Walking out of the gallery space, two last very small, yet profoundly significant pieces call a quiet attention to themselves. They are the artist Dave McKenzie’s pieces, one on each side of the gallery entrance. These pieces seem to complete this exhibition as a poetic voice, welled from ethereal entrails. Where the other pieces in the show appropriate images and methodologies (both formal and ideological) to comment upon or around the impositions of the majority, MacKenzie’s pieces speak directly. They also address the notion of time as an almost non-entity. Time is after all, a human compartmentalization. Events repeat themselves, yesterday cannot be seen the same as today or tomorrow, and all is circumspect and yet somehow a given. History and the allegory of McKenzie’s Open Letters illustrate this.
Because as humans we are ultimately faulted, the cycles of behavior and thought repeat themselves infinitely. According to MacKenzie, each facet of these occurrences require amounts of compassion.
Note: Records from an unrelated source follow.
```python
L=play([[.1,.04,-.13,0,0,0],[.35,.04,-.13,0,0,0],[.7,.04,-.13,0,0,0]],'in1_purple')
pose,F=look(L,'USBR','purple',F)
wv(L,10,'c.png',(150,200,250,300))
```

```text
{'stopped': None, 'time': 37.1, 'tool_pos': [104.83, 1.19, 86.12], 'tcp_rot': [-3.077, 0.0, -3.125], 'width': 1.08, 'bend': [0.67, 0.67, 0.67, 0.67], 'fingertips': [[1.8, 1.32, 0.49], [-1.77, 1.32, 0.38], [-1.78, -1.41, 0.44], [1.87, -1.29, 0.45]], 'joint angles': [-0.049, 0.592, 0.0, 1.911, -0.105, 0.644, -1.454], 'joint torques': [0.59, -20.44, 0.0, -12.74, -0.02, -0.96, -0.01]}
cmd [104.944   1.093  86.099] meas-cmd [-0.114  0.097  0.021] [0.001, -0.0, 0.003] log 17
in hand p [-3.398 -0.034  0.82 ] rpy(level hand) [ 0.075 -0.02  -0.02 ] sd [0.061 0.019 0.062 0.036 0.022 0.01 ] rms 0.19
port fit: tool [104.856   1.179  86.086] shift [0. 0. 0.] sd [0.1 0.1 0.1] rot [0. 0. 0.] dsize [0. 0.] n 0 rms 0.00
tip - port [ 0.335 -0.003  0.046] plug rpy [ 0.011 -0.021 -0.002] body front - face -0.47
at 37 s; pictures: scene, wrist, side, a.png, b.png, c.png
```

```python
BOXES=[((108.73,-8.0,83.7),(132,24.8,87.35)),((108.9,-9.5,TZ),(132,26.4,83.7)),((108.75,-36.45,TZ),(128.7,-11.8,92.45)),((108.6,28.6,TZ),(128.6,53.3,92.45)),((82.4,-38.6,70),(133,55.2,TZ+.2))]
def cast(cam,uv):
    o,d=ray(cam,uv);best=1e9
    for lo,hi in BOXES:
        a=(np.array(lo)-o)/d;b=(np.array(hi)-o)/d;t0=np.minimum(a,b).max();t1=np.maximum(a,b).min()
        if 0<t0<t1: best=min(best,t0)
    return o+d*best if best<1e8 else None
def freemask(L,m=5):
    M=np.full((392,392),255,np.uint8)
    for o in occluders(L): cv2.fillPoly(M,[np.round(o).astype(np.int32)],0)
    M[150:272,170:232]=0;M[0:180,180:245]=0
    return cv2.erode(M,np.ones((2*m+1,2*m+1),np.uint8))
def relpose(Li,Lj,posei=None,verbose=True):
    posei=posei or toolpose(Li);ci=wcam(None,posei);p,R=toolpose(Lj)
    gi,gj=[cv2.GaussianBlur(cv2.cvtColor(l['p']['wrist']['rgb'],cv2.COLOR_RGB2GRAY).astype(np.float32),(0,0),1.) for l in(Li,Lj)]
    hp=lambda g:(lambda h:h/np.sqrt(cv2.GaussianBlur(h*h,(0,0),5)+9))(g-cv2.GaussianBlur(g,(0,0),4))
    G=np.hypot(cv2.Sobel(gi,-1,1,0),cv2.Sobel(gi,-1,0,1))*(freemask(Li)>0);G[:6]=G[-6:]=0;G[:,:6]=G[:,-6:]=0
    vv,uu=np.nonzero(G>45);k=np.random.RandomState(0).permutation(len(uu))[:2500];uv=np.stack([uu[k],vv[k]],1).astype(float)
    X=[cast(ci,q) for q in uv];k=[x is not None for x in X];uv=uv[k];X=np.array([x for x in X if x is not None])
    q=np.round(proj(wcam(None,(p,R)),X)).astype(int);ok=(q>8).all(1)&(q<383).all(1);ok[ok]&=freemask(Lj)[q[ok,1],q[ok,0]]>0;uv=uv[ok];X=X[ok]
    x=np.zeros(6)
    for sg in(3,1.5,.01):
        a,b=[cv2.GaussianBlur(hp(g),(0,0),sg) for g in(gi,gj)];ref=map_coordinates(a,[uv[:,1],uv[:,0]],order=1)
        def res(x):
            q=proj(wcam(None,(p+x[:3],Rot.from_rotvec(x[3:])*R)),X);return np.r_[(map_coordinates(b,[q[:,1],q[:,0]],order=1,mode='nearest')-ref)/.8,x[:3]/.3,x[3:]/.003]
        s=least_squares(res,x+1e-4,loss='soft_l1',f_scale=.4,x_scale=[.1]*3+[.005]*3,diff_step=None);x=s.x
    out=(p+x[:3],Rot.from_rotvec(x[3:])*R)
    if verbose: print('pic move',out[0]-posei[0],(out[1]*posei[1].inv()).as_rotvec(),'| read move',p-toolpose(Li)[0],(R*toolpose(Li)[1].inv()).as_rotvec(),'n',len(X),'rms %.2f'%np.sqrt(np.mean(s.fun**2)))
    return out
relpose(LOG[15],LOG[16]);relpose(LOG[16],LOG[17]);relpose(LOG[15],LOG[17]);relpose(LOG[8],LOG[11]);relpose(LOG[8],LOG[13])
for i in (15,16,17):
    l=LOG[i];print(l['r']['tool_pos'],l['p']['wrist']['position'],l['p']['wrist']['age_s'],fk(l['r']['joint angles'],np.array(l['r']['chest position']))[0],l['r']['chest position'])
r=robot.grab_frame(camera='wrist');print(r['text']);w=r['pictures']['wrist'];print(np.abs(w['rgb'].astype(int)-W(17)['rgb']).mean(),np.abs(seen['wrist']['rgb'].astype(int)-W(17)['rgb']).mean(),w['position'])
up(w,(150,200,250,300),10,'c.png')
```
Snyder has compiled these artists into a philosophical discussion whose relevance and timing are incredibly apropos. As one of the most historically
significant elections our country has seen in decades draws near, and the war in Iraq rages on somewhat aimlessly, a reassessment of history and future require a re-examination. The pieces in Working History remind us that even history is in flux, to rest entirely on the laurels of our predecessors is dangerous, and our ability for thought is our greatest asset. What these artists give us is the representation and commentary of the gaps in the sputtering flux. Placed in one room together, the conversation they engender creates yet another kind of commentary as the voice of contemporary African America, never before understood or realized.